Sunday, December 03, 2006

Incoming BMO CEO Faces Challenges in 2007

  
Canadian Press, David Friend, 3 December 2006

As analysts forecast a tough fiscal year ahead for the banking sector, William Downe is preparing to become chief executive of Bank of Montreal next March, replacing Tony Comper.

After nearly 24 years working at Canada's oldest-largest bank, Downe's challenge is to regain retail banking clients that have been lost to other major players.

In an internal address to employees last week, Downe said the company needs to begin working immediately on building relationships with customers that will turn out "tangible business results."

His comments come as BMO's future direction seems uncertain.

The bank has been actively exploring expansion in the United States, helped by its strong presence in the Midwest through its Harris subsidiary, which it acquired in the mid-'80s.

But the waning popularity of BMO among clients in Canada has some analysts suggesting that it should find its domestic footing before venturing further into foreign territory.

"You have to be strong in your home country before you branch out. Water coming in the top of the glass and leaking out the bottom doesn't get you anywhere," said Ian Nakamoto, director of research at MacDougall, MacDougall and MacTier Inc.

Before taking on his role as chief operating officer at BMO Financial Group, parent of Bank of Montreal, Downe was one of the BMO's most prominent executives south of the border.

Today he keeps homes in both Toronto, where the parent has its headquarters, and in Chicago, where Harris has its head office.

"In terms of markets where we may be expanding, he knows that very well," said one colleague at BMO that asked to remain anonymous.

"What he has done is get the pieces in place so that now you can bolt onto Harris to integrate new banks very easily. I think you'll see the benefits of an acquisition more quickly."

Caldwell Securities portfolio manager John Kinsey said BMO has seen more success stateside than any other Canadian bank, but that lately they haven't made any major acquisitions.

"They've got about $3.6 billion in extra cash, and they could do something with that if they so desired," he said. "I feel like they've been on hold for eight years. They're dressed up to go to a wedding and the wedding isn't happening."

In September the bank agreed to a reasonably small US$290 million purchase of First National Bank & Trust in Indianapolis.

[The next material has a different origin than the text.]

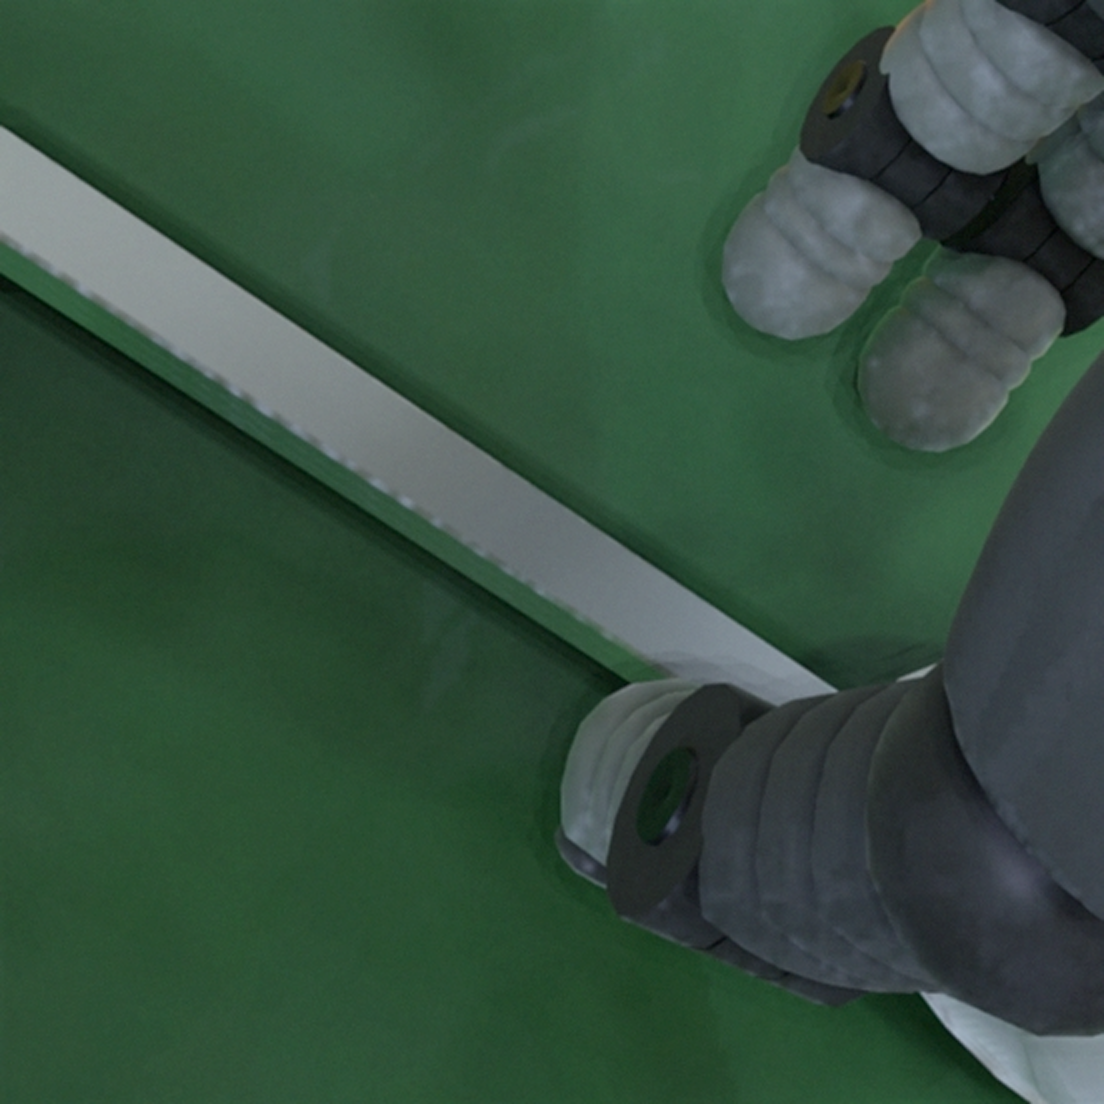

That buy was dwarfed by a November bid from TD Bank to acquire the rest of its majority-owned TD Banknorth Inc. of Portland, Me., for $3.6-billion.

Analysts certainly aren't popping the corks to celebrate the outlook for the next fiscal year either. In Canada, the market is expected to slow after five years of strength. In the United States, the economy is slowing and the housing market is expected to continue declines.